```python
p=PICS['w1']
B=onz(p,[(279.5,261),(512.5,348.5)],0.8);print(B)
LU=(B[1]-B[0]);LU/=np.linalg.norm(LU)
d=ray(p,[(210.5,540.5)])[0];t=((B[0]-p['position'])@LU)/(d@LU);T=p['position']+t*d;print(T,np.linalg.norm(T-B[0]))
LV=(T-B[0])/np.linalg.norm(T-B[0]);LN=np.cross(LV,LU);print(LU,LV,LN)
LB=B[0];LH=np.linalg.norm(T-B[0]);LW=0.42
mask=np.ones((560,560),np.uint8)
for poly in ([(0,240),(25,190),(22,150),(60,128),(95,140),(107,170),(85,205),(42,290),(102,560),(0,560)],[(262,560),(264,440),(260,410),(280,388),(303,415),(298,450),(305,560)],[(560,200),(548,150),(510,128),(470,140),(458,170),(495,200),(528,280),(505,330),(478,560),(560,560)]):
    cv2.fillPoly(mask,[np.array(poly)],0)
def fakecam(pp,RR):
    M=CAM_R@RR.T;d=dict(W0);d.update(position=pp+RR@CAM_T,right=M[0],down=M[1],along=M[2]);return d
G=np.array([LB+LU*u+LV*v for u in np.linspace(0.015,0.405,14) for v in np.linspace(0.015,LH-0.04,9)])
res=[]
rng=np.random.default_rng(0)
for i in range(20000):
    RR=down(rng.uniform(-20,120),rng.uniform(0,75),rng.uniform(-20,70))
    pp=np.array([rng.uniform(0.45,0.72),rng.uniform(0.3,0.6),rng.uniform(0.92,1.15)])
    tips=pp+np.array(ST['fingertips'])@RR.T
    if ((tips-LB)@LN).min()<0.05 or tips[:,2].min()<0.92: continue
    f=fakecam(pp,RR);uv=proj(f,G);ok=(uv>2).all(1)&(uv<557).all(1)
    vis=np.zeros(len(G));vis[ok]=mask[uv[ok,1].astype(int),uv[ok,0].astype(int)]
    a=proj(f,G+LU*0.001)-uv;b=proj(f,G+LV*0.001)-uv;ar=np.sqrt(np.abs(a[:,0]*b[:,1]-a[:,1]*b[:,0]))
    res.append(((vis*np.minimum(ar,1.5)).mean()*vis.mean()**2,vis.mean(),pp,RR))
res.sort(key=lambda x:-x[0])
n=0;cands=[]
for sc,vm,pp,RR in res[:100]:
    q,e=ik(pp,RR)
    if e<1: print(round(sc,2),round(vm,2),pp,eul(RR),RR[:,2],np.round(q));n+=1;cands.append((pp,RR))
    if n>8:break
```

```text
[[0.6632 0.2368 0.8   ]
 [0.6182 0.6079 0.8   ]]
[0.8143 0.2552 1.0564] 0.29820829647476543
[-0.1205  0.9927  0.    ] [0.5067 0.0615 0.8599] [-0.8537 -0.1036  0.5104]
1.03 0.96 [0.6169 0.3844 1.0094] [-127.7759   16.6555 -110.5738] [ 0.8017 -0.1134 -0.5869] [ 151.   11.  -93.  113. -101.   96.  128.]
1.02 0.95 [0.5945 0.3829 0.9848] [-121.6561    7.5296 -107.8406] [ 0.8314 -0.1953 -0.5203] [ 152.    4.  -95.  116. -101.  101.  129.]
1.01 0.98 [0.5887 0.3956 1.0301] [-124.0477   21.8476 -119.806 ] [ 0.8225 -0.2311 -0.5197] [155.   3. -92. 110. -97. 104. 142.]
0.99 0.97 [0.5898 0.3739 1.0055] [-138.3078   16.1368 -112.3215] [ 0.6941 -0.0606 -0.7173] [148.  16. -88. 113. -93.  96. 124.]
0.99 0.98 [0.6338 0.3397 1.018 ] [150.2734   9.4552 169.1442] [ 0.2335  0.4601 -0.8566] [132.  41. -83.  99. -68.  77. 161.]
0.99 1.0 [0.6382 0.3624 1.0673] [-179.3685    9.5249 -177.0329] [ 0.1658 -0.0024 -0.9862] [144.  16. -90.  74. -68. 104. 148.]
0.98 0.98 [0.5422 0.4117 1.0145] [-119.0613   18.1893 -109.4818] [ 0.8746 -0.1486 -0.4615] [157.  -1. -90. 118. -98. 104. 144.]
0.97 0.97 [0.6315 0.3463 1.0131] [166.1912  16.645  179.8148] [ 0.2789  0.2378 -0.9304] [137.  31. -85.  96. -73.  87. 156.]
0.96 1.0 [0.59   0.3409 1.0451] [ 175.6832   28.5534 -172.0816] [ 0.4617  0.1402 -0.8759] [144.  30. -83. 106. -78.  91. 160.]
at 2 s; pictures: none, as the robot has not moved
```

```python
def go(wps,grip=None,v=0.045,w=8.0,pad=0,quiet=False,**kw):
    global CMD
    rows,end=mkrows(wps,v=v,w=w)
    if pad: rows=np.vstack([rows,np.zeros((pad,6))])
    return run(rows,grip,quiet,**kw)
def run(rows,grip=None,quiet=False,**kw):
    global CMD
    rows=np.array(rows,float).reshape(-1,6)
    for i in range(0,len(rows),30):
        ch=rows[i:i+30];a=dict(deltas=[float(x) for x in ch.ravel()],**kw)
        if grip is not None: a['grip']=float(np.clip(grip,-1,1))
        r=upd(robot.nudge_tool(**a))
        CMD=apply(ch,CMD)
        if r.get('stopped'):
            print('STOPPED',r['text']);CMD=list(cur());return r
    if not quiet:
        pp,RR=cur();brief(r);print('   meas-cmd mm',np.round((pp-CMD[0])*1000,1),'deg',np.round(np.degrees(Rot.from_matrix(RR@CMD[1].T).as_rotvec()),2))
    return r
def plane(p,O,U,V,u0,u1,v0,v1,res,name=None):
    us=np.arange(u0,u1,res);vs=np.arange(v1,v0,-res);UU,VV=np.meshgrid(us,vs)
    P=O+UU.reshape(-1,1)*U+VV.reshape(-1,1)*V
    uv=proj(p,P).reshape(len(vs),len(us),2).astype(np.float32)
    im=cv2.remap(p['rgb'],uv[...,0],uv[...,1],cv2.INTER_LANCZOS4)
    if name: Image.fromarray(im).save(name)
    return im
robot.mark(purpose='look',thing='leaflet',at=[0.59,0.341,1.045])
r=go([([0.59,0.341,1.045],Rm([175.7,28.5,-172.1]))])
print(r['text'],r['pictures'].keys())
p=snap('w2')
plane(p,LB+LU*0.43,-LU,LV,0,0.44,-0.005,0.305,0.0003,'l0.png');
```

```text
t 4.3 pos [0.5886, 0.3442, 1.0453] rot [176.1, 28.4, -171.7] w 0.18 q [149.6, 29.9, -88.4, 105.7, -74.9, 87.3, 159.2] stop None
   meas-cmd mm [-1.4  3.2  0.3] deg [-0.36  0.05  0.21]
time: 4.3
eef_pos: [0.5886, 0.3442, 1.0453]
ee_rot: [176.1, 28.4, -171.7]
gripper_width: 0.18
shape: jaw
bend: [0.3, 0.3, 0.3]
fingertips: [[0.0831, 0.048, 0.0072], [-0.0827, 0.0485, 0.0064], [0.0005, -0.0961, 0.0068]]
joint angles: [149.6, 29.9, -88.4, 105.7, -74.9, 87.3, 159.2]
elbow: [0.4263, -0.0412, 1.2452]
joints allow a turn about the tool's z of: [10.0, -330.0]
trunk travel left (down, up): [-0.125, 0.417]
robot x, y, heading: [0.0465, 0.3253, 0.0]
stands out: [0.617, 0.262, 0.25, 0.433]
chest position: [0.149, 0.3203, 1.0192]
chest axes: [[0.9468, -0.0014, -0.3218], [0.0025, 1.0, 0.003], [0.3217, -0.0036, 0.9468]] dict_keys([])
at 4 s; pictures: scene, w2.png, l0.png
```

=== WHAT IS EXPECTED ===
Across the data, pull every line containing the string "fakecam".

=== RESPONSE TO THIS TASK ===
def fakecam(pp,RR):
    f=fakecam(pp,RR);uv=proj(f,G);ok=(uv>2).all(1)&(uv<557).all(1)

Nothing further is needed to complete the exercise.